À commencer par Emmanuel Macron, qui a écrit sur Twitter : "Les Vénézuéliens ont le droit de s’exprimer librement et démocratiquement. La France reconnaît Juan Guaido comme 'président en charge' pour mettre en œuvre un processus électoral. Nous soutenons le Groupe de contact, créé avec l’UE, dans cette période de transition".

Une position défendue plus tôt, lundi matin, par le ministre des Affaires étrangères, Jean-Yves Le Drian, qui a déclaré sur France Inter que Juan Guaido "a la légitimité pour organiser des élections" présidentielles.

Plusieurs pays européens comme l'Allemagne, l'Espagne, le Royaume-Uni, la Suède et le Danemark ont aussi reconnu, lundi, Juan Guaido comme président par intérim.

"Le gouvernement espagnol annonce reconnaître officiellement le président de l'Assemblée du Venezuela, M. Guaido, comme président en charge du Venezuela", a déclaré le chef du gouvernement espagnol Pedro Sanchez, en appelant M. Guaido à convoquer des élections présidentielles "dans le plus bref délai possible".

"Nicolas Maduro n'a pas appelé à une élection présidentielle dans les huit jours, comme nous l'avions demandé", écrit Jeremy Hunt, ministre britannique des Affaires étrangères, sur Twitter. "Le Royaume-Uni et ses alliés européens reconnaissent donc désormais @jguaido comme président par intérim jusqu'à ce que des élections crédibles puissent être organisées".

Le Venezuela a réagi lundi en annonçant qu'il allait "réévaluer intégralement les relations bilatérales avec ces gouvernements à partir de cet instant, jusqu'à ce qu'ils renoncent à soutenir les plans putschistes", selon un communiqué du ministère des Affaires étrangères.

La Russie, l'un des principaux alliés de Nicolás Maduro, a aussitôt dénoncé cette reconnaissance de Juan Guaido par plusieurs pays européens. "Nous percevons les tentatives de légitimer l'usurpation du pouvoir comme une ingérence directe et indirecte dans les affaires internes du Venezuela", a déclaré le porte-parole du Kremlin, Dmitri Peskov.

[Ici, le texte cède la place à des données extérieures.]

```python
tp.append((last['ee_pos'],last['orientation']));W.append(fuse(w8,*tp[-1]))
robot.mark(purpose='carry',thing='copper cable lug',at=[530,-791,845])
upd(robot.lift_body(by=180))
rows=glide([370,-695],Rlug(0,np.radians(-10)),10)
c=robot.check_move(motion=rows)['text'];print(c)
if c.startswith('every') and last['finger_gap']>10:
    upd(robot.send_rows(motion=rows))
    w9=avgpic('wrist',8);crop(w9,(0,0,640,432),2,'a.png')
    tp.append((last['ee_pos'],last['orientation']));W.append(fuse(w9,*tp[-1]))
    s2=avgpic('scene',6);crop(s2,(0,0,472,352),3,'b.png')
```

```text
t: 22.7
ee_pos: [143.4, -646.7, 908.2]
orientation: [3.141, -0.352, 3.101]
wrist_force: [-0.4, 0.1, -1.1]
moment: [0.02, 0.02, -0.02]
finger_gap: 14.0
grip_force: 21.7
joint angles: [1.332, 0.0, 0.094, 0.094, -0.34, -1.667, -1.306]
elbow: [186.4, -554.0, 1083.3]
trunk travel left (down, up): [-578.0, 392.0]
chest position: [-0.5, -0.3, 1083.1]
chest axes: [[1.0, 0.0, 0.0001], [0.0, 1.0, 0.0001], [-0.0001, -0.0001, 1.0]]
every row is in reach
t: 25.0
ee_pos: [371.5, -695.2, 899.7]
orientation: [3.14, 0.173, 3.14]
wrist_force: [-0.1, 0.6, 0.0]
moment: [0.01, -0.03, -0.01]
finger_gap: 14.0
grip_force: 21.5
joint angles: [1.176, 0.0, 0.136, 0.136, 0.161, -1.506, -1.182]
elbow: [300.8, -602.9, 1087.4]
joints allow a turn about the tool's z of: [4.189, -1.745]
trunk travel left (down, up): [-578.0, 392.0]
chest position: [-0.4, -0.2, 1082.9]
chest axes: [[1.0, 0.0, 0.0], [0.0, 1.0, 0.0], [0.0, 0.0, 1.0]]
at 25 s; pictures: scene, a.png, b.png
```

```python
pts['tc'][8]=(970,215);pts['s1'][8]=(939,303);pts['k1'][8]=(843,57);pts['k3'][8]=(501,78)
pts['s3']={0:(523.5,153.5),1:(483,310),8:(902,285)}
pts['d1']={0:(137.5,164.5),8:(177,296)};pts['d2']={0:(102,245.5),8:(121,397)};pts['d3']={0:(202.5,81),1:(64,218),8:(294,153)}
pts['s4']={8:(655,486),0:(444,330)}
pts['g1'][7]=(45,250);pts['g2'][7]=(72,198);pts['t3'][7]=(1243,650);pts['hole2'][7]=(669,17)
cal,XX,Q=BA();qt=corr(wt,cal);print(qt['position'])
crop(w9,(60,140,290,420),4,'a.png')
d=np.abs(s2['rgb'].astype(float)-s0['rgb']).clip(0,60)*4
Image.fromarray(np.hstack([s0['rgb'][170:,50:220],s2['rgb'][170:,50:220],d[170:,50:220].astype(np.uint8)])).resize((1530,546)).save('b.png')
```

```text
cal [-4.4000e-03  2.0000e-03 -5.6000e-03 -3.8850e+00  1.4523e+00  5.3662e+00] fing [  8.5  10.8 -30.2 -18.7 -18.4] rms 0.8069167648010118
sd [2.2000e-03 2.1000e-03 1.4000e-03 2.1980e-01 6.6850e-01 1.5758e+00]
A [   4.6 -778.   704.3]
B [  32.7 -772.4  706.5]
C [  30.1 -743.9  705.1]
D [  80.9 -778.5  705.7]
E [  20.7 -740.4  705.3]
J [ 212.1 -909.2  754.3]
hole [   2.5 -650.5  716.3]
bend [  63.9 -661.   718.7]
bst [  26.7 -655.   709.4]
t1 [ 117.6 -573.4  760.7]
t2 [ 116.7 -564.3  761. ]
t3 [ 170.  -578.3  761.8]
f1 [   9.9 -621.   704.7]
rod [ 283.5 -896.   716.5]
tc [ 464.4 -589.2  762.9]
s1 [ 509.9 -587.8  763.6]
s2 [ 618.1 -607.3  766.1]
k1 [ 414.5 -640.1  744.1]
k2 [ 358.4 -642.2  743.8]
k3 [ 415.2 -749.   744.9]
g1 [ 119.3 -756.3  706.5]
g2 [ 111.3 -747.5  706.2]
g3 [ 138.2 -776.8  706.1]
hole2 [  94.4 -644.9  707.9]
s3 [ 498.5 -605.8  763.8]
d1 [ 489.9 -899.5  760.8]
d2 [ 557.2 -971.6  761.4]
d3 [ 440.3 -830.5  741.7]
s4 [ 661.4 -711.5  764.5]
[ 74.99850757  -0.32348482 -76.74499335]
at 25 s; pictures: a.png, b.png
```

Les États-Unis, le Canada et de nombreux pays d'Amérique latine, dont la Colombie et le Brésil, ont déjà reconnu Juan Guaido, qui s'était autoproclamé président par intérim le 23 janvier. Le Parlement européen avait lui reconnu son autorité jeudi, et avait appelé l'ensemble des pays de l'UE à faire de même.

L'ONU, de son côté, a annoncé lundi qu'elle ne participera à aucune réunion de groupes qui se forment pour discuter de la crise vénézuélienne, afin de "garder sa crédibilité" dans son offre de mission de bons offices au Venezuela, selon son chef, Antonio Guterres.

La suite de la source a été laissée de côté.